I have been having an argument with my friend. My friend claims that the following statement is true.
Let $a<b$ be real numbers. Suppose that there is a function $F:[a,b]\rightarrow\mathbb{R}$ which is a function such that it is differentiable everywhere, i.e., there is a function $f:[a,b]\rightarrow\mathbb{R}$ such that $f(x)=F'(x)$ for all $x\in [a,b]$. Then it is true that
\begin{equation} \displaystyle\int_{a}^b f(x)\,dx = F(b)-F(a). \end{equation}
Here $f$ is assumed to be integrable, in whatever integrals.
I've been trying to disprove this statement. He convinces me by using a result in Tao's Analysis I that this is true in the case of Riemann integrable $f$. However, that does not imply that this statement is still true if $f$ is just Lebesgue integrable. I've been searching for a function that is differentiable everywhere, but its derivative does not satisfy the above equation.
My idea is to use an example of a function $F$ which is differentiable everywhere on $[a,b]$, but not absolutely continuous. This implies that it does not satisfy the above equation. My only problem is, this (desired) conclusion is too strong. We can infer only that
$f$ is not Lebesgue integrable or not satisfy the equation.
while my desired conclusion is
$f$ is Lebesgue integrable, but not satisfy the equation.
Can anyone suggest me a function $F$ which is differentiable everywhere (on a compact interval) such that its derivative is Lebesgue integrable, but not satisfy the above equation?
Edited : Fixed some confusion when I first typed it.
I think the statement your friend claims is true.
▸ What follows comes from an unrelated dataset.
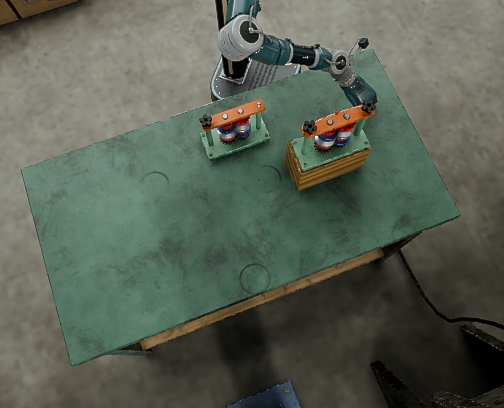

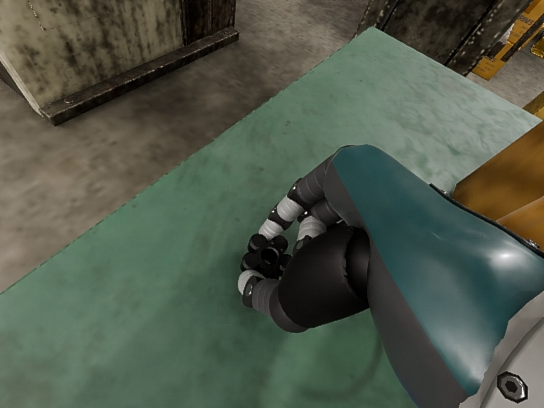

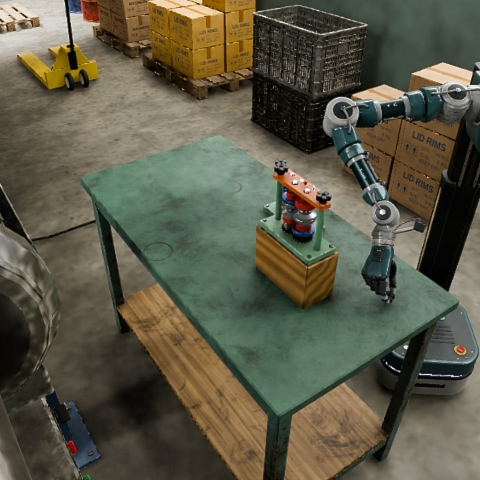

According to this page, (https://en.wikipedia.org/wiki/Fundamental_theorem_of_calculus)
I quote from that page: If a real function $F$ on $[a, b]$ admits a derivative $f(x)$ at every point $x$ of $[a, b]$ and if this derivative $f$ is Lebesgue integrable on $[a, b]$, then $$ \int_a^b f(t) dt = F(b) - F(a) $$ The Wikipedia page cites Rudin's Real and Complex Analysis for this result.